"The Tides Will Turn For Those Who Seek Glory"
An unsparing wind swept across the barren beach, the pale yellow sand pounded by waves droned on in a rhythm of defeat. Bernadette wandered along this beach, her eyes fixed on the gray, infinite horizon, yet seeing nothing—no boat to take her away, no lighthouse to give her hope, no sunset to promise her another tomorrow. Her exile was complete, more severe than any imprisonment, for it was imposed by life itself, and its warden was her own soul.
Behind her lay her hometown, and with it, a life she’d left behind that still clung to her with memories from the past. That day’s bitter confrontation with her family weighed heavily on her as she remembered her father’s sneering dismissal, a chubby cigar twitching in his mouth. "The town’s talking, Bernadette," he’d said, echoing the words of Guadalupe, the head nurse at the interim war hospital. Guadalupe had accused her of “wasting time” with idle chatter among the soldiers—men she sought out to learn about what they’d witnessed and to understand the Spanish strategies they had observed firsthand. When she tried to explain herself, he scoffed. “Fight for what?” he laughed. “A revolution? Foolishness. Better you serve the church than waste your life.”
Her brothers’ taunts had cut even deeper. “People like us deserve this, don’t you see? We are quite uncivilized according to the Spaniards,” one sneered, and the other, more resigned, added, “The world won’t change for you, and you’ll only die like a martyr with no one to mourn.” Standing in the doorway, Bernadette saw in their mocking faces a pack of defeated animals, aware of their own helplessness. Turning on her heel, she left with no intent to return.
Now, as Bernadette walked along the desolate shore, isolation pressed down on her like an invisible shroud, until it seemed she was floating alone in a vast, indifferent universe. The unending beach felt like her prison—purgatory between life and death. Yet, strangely, this desolate place became her sanctuary, where solitude transformed her loneliness into a quiet acceptance. Here, in the cold embrace of the sea, Bernadette saw herself clearly.

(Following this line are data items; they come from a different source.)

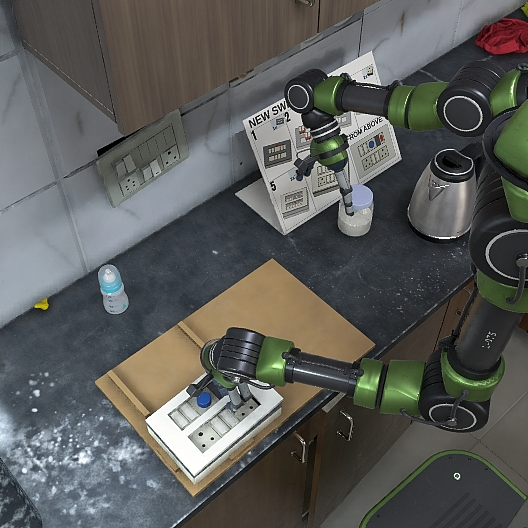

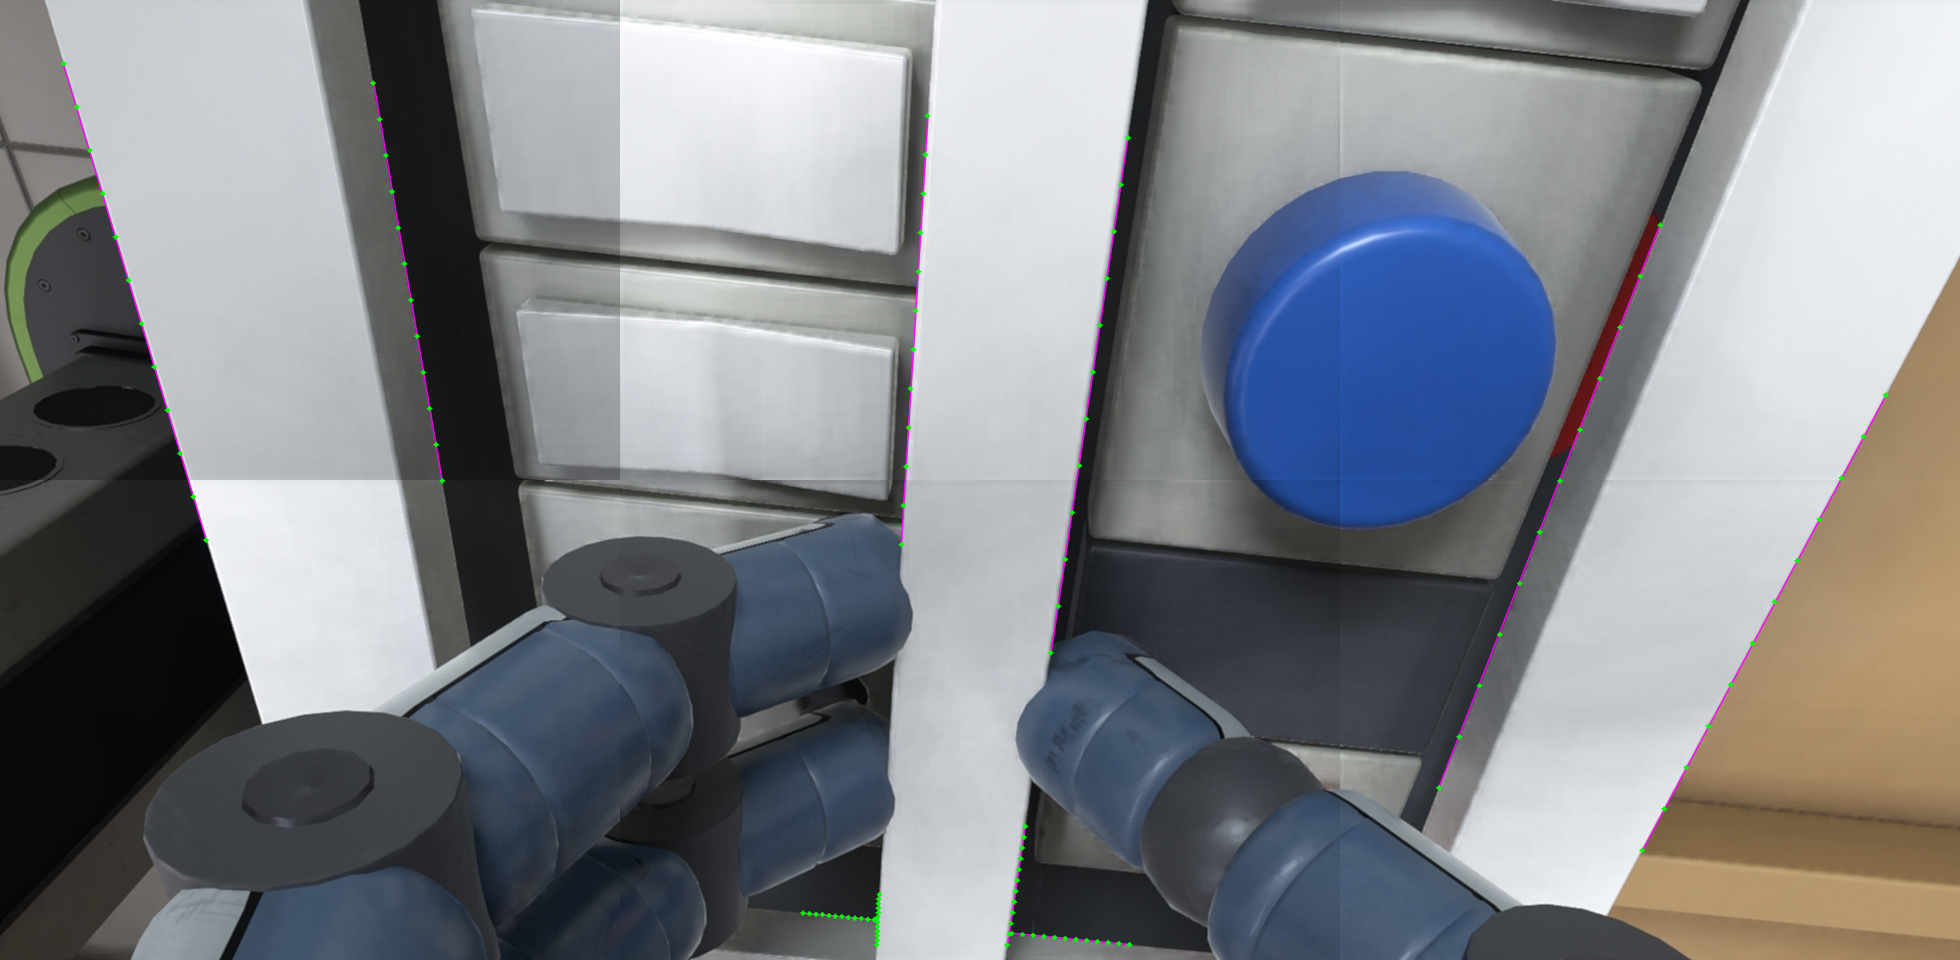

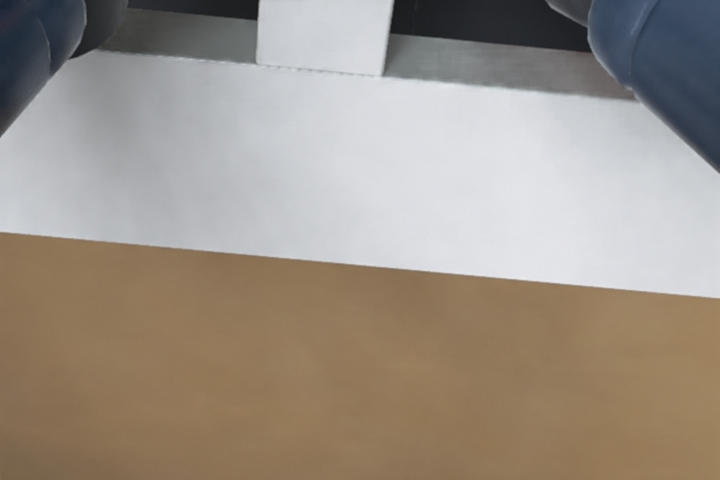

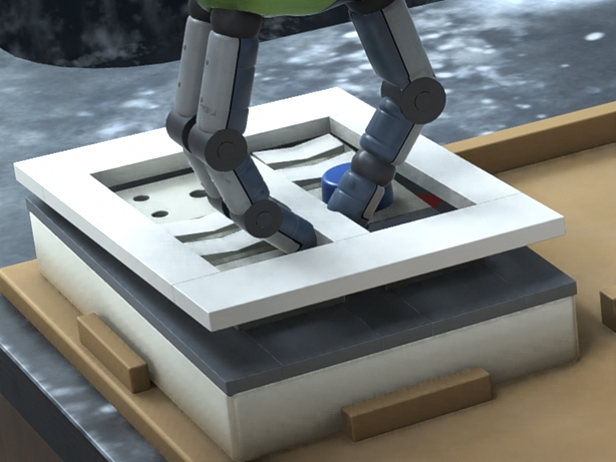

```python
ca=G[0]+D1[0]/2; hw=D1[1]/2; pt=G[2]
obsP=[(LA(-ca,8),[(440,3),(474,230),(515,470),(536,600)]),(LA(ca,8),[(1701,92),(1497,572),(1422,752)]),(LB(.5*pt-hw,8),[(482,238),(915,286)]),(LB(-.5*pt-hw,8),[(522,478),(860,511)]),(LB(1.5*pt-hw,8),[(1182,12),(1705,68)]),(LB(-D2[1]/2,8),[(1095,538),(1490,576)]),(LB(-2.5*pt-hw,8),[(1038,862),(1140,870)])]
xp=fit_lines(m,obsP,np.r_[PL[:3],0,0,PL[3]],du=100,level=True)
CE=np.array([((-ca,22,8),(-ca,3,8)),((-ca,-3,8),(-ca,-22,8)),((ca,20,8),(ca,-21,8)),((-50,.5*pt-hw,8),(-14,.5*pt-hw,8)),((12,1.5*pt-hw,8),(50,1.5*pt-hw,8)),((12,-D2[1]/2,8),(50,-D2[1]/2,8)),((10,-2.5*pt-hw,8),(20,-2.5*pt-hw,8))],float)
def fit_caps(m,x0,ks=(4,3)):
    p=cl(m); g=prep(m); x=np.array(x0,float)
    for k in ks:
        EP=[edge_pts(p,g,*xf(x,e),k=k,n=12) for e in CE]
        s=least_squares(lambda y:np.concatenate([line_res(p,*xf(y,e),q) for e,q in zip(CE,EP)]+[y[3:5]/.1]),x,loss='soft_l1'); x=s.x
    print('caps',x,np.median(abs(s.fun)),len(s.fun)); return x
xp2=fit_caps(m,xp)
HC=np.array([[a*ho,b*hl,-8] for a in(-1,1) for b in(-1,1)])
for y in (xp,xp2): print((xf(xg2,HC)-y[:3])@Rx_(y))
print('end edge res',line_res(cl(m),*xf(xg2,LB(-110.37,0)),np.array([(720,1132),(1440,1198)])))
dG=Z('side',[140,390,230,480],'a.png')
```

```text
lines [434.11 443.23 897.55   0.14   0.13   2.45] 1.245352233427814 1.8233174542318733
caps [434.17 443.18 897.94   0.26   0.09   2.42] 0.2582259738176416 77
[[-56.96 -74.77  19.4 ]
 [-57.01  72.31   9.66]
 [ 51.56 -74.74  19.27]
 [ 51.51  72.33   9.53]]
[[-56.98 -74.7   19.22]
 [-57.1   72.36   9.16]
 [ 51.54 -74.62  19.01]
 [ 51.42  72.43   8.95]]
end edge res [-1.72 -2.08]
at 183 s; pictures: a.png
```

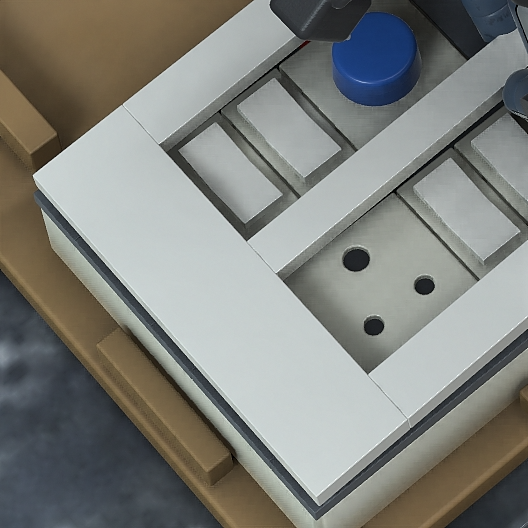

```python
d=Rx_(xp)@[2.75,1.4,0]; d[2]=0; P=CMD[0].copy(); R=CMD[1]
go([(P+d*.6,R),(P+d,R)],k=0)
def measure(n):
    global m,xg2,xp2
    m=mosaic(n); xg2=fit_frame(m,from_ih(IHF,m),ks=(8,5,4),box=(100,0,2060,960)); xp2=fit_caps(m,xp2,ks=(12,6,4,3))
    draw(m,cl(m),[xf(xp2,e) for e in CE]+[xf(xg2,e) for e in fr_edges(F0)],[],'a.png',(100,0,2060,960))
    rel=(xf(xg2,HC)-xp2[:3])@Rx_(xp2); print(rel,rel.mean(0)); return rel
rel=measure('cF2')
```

The person she once was—tied to family, suppressed—was gone. Her future held no promises, but it offered something else: freedom. She thought of the soldiers she had secretly questioned, the men who saw only a polite woman, yet she was prying for details under the guise of idle chatter. They had handed her scraps of knowledge she might turn into weapons—knowledge of the enemy, and of how she could join the ranks without detection. In this desolate place, the idea felt bold, dangerous, and inevitable. She would fight, not as Bernadette, but as someone new, someone who would be neither recognized nor condemned.
Taking a steady breath, Bernadette embraced her exile—not as punishment, but as her path forward. Her transformation was complete, not into the life she had imagined, but into one she had forged from the bleakness of the shore, the wind, and the endless horizon ahead. She was reborn, armed not only with quiet resilience but with purpose—an unyielding resolve to disguise herself, to join the fight that her family had dismissed, and to seek the freedom they believed to be impossible.